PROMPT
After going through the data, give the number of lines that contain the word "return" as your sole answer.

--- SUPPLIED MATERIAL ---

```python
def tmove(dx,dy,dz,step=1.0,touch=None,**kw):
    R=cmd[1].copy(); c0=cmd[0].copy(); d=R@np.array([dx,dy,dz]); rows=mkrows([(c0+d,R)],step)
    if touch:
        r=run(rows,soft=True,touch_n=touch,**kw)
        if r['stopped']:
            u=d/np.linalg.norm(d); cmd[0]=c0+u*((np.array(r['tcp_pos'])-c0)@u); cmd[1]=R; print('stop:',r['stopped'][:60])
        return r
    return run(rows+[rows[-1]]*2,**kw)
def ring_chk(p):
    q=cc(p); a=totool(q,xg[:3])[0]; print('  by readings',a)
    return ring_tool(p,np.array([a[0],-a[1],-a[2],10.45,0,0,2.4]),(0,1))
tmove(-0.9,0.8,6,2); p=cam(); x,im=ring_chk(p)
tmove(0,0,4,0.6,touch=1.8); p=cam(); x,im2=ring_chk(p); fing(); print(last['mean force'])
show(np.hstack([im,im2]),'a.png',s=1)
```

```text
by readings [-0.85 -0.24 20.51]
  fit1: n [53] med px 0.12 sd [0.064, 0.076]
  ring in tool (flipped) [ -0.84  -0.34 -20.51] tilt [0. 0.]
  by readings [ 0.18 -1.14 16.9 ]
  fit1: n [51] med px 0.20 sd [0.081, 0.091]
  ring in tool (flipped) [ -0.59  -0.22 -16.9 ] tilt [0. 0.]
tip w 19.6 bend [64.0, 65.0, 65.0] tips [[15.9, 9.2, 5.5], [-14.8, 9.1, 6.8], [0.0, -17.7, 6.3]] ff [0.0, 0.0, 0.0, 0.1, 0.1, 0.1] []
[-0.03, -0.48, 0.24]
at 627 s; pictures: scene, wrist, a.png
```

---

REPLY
3